— Ch. 1 · The Pact That Divided Nations —
Baltic Way.
~6 min read · Ch. 1 of 6
On the 23rd of August 1939, a secret agreement between Nazi Germany and the Soviet Union divided Eastern Europe into spheres of influence. This document, known as the Molotov-Ribbentrop Pact, assigned Estonia, Latvia, Lithuania, Finland, Poland, Romania, and parts of Czechoslovakia to either Berlin or Moscow. The text remained hidden from the public for decades while the Soviet Union denied its existence. Western scholars published the protocols during the Nuremberg Trials, yet official Soviet propaganda insisted that all three Baltic states had voluntarily joined the union. The People's Parliaments in each republic petitioned the Supreme Soviet to be admitted, creating a narrative of consent that ignored the reality of military occupation. By June 1940, Soviet forces had invaded and occupied the Baltic countries following the pact's terms. For more than forty-five years, the central government in Moscow treated these nations as constituent republics rather than independent entities. The denial of the secret protocols became a cornerstone of Soviet legitimacy until activists began demanding their public revelation.
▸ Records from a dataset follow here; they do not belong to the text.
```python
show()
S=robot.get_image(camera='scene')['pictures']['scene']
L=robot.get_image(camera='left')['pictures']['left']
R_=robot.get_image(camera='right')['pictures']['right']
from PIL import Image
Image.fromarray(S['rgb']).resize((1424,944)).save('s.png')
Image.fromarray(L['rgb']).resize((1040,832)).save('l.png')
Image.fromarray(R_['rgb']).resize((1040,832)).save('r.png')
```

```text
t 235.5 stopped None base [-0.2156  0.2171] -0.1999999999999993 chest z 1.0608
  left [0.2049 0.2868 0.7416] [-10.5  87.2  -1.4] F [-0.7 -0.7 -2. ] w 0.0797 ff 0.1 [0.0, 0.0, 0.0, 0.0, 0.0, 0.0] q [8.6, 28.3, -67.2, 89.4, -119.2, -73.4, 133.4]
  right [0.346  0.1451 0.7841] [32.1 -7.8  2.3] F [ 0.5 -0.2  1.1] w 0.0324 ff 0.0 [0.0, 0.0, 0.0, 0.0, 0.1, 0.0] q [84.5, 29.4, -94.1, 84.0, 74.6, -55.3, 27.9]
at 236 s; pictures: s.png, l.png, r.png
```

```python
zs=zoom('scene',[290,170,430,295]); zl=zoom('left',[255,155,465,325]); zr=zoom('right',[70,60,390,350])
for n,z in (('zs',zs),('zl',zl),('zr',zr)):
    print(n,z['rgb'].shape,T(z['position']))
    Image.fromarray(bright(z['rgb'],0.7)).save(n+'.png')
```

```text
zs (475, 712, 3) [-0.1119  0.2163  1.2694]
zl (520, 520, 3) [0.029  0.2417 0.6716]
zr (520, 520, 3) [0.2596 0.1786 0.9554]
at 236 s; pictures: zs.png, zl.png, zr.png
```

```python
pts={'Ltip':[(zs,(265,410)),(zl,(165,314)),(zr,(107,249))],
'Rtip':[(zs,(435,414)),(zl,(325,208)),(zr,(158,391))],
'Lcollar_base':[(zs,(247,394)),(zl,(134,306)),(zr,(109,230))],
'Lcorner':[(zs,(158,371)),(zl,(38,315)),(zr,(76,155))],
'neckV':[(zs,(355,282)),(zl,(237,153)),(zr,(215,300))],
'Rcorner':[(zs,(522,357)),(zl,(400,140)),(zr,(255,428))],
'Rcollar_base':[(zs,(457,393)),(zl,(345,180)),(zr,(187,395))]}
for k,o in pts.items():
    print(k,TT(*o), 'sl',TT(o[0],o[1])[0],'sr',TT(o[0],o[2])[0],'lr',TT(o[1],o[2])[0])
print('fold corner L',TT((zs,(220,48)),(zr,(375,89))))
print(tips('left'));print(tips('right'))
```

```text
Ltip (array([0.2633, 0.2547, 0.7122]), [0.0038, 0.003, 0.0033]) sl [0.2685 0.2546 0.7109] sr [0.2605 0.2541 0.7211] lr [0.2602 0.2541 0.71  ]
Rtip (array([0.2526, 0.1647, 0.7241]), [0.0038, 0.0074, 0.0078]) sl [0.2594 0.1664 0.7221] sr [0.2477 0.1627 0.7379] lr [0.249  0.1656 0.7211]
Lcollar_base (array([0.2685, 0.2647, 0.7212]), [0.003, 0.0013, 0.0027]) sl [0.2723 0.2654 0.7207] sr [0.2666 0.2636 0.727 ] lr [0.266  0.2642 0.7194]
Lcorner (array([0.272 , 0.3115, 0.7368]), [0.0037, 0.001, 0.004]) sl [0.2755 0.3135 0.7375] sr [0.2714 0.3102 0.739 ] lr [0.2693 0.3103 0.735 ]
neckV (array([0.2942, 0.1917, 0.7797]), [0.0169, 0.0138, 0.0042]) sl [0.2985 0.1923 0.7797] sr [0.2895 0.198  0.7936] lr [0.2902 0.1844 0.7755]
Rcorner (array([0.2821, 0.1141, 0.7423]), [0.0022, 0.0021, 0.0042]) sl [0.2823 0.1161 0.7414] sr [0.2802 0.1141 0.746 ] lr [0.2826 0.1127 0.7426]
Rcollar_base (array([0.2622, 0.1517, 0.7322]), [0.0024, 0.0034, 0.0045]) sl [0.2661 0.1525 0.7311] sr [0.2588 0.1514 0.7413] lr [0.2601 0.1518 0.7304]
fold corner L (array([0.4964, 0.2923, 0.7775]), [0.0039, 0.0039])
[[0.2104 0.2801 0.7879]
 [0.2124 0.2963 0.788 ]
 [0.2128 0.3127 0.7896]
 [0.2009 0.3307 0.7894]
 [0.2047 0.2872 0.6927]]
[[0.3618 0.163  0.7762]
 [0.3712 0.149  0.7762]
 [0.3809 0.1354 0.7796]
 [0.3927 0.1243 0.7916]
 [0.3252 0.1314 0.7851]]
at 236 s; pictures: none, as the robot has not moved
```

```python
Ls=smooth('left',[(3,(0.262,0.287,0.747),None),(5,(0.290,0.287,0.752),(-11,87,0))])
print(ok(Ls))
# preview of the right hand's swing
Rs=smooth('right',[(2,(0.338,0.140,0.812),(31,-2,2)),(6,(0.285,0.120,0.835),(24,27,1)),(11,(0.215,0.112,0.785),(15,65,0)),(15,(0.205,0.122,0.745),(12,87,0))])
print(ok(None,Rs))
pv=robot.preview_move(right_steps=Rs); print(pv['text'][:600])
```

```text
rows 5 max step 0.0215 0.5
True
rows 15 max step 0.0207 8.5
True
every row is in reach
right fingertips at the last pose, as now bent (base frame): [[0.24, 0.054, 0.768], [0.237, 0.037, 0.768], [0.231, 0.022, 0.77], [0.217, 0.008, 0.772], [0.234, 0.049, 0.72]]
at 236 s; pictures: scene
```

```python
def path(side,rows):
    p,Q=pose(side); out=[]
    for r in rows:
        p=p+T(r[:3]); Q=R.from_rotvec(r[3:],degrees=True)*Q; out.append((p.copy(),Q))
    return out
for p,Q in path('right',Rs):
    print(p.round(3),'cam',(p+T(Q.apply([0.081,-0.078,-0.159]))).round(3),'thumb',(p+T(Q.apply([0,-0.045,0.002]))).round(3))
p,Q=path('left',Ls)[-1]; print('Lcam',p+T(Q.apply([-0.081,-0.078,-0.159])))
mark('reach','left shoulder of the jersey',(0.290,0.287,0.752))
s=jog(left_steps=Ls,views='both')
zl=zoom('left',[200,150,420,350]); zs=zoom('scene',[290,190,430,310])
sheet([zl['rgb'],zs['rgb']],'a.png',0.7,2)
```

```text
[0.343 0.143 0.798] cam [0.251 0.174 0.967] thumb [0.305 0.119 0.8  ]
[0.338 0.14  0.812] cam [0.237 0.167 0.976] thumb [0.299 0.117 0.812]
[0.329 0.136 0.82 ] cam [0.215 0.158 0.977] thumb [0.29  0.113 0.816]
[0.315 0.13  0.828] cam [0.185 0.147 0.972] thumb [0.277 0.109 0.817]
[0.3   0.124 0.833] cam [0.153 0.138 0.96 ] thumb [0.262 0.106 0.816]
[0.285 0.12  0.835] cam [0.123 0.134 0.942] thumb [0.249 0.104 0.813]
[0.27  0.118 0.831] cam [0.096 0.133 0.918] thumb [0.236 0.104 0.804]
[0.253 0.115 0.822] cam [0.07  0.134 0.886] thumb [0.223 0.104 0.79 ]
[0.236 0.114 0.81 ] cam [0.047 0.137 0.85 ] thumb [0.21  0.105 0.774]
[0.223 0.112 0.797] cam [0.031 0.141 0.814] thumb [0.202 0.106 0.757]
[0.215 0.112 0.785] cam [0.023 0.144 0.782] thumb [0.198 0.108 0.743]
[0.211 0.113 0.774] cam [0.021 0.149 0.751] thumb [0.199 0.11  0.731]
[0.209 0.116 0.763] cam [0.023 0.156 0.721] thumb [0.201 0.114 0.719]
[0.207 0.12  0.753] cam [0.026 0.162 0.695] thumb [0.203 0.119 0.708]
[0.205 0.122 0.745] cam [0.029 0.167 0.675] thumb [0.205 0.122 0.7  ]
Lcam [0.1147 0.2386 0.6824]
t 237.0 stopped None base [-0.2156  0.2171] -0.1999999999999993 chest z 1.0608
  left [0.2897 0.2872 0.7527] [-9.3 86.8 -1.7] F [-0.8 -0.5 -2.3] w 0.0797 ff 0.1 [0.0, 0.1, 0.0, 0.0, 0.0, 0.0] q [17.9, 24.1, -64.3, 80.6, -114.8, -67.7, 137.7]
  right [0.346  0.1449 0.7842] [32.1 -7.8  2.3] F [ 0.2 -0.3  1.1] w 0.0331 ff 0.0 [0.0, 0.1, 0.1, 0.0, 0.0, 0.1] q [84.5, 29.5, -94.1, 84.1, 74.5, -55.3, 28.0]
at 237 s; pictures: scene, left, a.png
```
Organizing A Chain Across Three States
Mikhail Gorbachev's reforms of glasnost and perestroika allowed street demonstrations to grow in popularity across the Soviet bloc by 1989. On the 23rd of August 1986, Black Ribbon Day protests occurred in twenty-one Western cities including New York, Ottawa, London, Stockholm, Seattle, Los Angeles, Perth, and Washington D.C. These events brought worldwide attention to human rights violations committed by the Soviet Union. In 1987, similar protests expanded to thirty-six cities worldwide, with Vilnius in Lithuania joining the effort. Activists held additional rallies against the Molotov-Ribbentrop Pact in Tallinn and Riga during the same year. By 1988, Soviet authorities sanctioned such protests for the first time without resorting to police violence or mass arrests. The idea of a massive human chain emerged from a trilateral meeting in Pärnu on the 15th of July 1989. An official agreement was reached between Baltic activists in Cēvis on the 12th of August. Local Communist Party authorities approved the protest while petitions denouncing Soviet occupation gathered hundreds of thousands of signatures. Organizers mapped out specific locations for each city and town to ensure the chain remained uninterrupted. Free bus rides were provided for those lacking other transportation options. Special radio broadcasts coordinated the effort on the day of the event when Estonia declared a public holiday.